Think Out of the Insurance Box: I do not take insurance. However, if there is an injury that has a lawsuit involved, I have been able to provide receipts and clients have been reimbursed. I have clients that have used health savings plans funds to cover their shiatsu sessions. I don’t work with insurance companies in general. Your health and well-being are your most precious possessions. Too often we postpone taking care of annoying symptoms because we are in denial or don’t want to pay out of pocket. The longer you wait to try to correct any problems the more difficult it can be to correct without greater risk involved. Being proactive and taking positive steps to stay healthy may cost money but you have a greater chance of bringing yourself back into balance. How much is your health worth to you? For the price of a couple dinners out, depending on where you go, you could have a shiatsu session a month.

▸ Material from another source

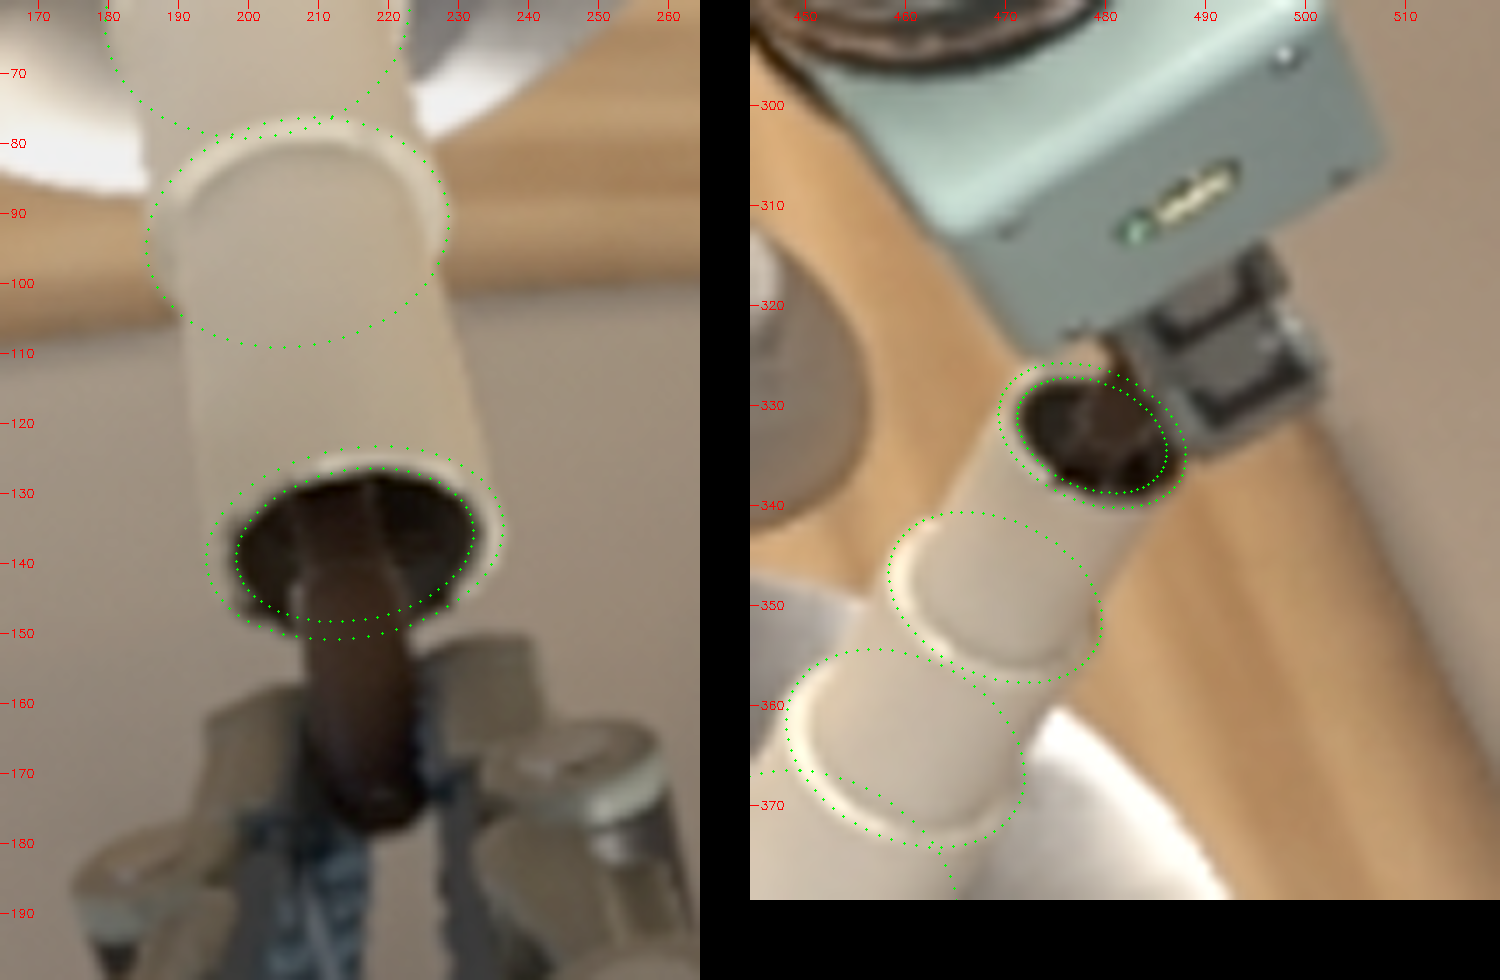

8. How many sessions will I need?
Learn to Trust Life: You will know in one session if shiatsu will meet your needs. Depending on the severity of the issues, you may need to see me every other week for a month or two. Then I would suggest what combination of other self-care you might do at home. I may also refer you out to a complimentary practitioner if you are out of my scope or need additional care. Clients who are on a wellness program come on a monthly basis. Some come every three weeks. It also depends on your budget.
9. What kind of training do you have?
We All Have a Blueprint for Health: I have been in private practice since my intermediate level as a student in 1996. I graduated with 650 hours of training from the Ohashi Institute in 2002. My American Organization of Bodywork Therapists (AOBTA) certification was obtained in 2004. I am currently enrolled in the Primordial Limitless Gate School for Qi Gong studies. My daily meditation, yoga and qi gong practice are very important to my practice of shiatsu. Continued professional development is ongoing. There is currently no state licensing required for shiatsu.
10. Will you do house calls?
Find Your Joy: Shiatsu is very specialized and requires my complete attention. In order for you to fully relax you must leave all distractions behind. I find that I do my best work in my office. It is a sacred space and a safe space for optimal progress. For these reasons I am not available for house calls.